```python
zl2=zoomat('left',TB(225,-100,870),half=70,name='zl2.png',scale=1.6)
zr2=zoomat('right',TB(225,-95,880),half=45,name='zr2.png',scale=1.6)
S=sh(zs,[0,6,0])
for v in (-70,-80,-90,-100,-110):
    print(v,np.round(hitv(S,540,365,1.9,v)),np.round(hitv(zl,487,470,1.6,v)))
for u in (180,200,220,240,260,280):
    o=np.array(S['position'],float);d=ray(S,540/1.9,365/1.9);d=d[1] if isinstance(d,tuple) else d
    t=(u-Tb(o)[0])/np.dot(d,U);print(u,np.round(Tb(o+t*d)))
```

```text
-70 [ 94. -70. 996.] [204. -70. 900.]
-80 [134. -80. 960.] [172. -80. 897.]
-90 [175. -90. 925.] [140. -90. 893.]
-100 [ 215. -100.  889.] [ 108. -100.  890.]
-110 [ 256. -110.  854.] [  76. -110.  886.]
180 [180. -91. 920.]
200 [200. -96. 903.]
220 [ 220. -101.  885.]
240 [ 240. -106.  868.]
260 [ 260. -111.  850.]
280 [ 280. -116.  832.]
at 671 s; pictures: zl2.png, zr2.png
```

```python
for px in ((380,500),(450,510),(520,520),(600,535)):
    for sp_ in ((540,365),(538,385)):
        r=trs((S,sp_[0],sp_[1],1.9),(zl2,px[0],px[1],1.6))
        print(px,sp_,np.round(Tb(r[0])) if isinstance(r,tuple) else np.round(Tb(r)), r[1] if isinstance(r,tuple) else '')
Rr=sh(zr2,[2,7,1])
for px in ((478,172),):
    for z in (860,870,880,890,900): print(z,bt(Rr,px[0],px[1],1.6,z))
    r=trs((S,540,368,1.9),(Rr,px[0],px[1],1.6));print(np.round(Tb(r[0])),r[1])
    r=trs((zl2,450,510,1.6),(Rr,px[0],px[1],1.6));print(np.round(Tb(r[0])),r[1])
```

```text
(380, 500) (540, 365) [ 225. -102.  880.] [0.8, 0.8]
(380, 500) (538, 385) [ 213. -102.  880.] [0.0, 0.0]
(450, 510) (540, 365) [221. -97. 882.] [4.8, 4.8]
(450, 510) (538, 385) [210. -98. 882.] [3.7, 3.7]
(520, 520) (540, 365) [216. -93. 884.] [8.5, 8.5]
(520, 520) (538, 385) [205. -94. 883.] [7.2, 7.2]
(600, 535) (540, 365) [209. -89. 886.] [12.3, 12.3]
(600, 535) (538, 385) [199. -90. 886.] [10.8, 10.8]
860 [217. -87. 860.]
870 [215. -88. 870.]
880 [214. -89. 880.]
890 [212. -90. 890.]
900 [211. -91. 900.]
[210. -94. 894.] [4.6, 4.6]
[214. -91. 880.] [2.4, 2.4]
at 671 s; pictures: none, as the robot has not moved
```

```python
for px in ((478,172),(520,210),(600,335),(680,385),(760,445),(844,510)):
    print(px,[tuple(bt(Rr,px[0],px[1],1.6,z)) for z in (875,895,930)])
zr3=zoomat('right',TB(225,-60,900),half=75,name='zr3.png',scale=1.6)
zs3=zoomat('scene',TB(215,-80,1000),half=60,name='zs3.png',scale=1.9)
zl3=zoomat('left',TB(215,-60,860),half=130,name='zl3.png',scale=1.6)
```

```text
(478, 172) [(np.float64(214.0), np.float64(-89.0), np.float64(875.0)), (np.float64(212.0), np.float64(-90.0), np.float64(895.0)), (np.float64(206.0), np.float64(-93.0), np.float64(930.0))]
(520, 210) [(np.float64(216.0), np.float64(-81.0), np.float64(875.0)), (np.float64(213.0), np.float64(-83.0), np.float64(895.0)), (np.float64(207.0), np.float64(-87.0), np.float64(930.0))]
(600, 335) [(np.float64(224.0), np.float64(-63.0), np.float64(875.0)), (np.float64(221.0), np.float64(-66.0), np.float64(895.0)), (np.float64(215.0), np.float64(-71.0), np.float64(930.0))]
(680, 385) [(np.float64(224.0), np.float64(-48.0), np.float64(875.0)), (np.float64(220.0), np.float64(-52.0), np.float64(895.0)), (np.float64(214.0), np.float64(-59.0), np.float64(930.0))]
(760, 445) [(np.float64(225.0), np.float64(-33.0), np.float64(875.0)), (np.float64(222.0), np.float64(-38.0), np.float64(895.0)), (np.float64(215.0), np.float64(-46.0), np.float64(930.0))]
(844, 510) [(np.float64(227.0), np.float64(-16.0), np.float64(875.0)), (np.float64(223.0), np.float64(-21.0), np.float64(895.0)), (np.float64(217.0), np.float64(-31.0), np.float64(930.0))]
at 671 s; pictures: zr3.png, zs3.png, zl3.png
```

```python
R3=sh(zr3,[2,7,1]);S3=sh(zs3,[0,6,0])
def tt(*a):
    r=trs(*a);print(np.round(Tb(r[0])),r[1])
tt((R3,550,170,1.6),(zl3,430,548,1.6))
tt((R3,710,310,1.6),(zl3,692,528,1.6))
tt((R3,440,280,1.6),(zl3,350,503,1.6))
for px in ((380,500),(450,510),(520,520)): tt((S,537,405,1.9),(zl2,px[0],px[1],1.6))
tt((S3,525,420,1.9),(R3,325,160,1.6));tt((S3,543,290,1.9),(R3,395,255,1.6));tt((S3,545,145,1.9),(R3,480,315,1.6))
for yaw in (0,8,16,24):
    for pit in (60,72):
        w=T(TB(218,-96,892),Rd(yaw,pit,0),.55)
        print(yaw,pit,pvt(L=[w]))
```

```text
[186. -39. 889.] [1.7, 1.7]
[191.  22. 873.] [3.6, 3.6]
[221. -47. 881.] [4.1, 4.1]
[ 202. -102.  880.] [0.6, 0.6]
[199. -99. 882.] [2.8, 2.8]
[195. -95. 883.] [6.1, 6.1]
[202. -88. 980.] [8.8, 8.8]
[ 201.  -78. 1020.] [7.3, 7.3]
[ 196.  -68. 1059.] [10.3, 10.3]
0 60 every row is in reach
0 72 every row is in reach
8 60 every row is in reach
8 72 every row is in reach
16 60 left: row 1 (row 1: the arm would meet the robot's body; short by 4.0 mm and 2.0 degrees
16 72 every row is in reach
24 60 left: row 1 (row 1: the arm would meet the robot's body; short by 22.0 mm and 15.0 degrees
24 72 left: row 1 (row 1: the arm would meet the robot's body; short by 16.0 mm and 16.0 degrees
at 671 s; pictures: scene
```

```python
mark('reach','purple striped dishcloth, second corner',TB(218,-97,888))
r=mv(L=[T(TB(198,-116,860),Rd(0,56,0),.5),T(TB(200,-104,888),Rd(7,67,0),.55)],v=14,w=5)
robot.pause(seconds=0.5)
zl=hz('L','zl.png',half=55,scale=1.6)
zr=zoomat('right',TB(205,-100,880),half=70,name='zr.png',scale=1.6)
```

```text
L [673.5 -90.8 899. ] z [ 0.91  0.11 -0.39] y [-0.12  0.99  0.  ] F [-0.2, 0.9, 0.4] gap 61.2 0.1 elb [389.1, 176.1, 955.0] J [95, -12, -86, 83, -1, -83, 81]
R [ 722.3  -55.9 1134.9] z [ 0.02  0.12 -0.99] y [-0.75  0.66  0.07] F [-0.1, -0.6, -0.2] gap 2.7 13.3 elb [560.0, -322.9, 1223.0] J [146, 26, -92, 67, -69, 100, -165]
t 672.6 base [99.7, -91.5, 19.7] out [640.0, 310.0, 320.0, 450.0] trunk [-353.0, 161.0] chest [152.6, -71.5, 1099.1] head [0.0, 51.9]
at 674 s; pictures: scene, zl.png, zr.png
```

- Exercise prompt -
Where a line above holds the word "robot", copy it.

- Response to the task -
at 671 s; pictures: none, as the robot has not moved
16 60 left: row 1 (row 1: the arm would meet the robot's body; short by 4.0 mm and 2.0 degrees
24 60 left: row 1 (row 1: the arm would meet the robot's body; short by 22.0 mm and 15.0 degrees
24 72 left: row 1 (row 1: the arm would meet the robot's body; short by 16.0 mm and 16.0 degrees
robot.pause(seconds=0.5)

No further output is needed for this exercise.